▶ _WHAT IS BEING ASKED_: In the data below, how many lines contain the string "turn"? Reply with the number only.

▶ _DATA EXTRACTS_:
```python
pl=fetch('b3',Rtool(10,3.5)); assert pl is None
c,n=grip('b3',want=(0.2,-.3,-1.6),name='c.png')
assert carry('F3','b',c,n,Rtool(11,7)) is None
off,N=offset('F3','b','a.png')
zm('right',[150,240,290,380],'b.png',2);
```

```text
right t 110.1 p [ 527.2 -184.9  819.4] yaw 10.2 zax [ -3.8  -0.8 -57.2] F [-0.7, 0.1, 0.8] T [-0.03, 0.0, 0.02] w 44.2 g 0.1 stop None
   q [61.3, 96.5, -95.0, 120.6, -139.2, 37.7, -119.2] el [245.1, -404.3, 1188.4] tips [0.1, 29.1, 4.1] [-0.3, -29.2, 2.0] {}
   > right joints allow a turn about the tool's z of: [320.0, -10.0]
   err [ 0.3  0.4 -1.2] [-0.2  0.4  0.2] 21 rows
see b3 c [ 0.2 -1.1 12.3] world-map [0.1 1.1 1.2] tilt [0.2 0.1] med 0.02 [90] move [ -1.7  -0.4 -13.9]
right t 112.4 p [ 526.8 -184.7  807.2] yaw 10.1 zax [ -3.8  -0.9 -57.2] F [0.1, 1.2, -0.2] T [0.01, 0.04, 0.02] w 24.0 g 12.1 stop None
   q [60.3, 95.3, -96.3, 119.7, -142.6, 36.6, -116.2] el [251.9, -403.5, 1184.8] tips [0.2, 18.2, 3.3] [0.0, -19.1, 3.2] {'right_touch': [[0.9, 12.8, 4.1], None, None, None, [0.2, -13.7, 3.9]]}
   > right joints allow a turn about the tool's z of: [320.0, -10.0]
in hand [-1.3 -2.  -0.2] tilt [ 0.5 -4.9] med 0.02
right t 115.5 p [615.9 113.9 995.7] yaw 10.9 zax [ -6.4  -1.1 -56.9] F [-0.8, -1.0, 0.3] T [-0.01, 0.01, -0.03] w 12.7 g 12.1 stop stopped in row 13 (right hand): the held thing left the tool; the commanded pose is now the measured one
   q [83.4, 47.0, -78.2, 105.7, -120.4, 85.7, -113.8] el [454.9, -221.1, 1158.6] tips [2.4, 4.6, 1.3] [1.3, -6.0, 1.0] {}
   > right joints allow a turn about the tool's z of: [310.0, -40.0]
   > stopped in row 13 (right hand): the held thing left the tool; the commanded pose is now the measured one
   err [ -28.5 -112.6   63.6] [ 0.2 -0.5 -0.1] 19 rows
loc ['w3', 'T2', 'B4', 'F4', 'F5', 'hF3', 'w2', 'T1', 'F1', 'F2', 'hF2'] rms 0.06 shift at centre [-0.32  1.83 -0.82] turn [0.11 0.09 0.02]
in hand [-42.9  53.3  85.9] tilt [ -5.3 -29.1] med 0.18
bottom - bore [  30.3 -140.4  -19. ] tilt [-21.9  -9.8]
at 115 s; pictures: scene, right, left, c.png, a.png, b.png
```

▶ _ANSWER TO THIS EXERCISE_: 4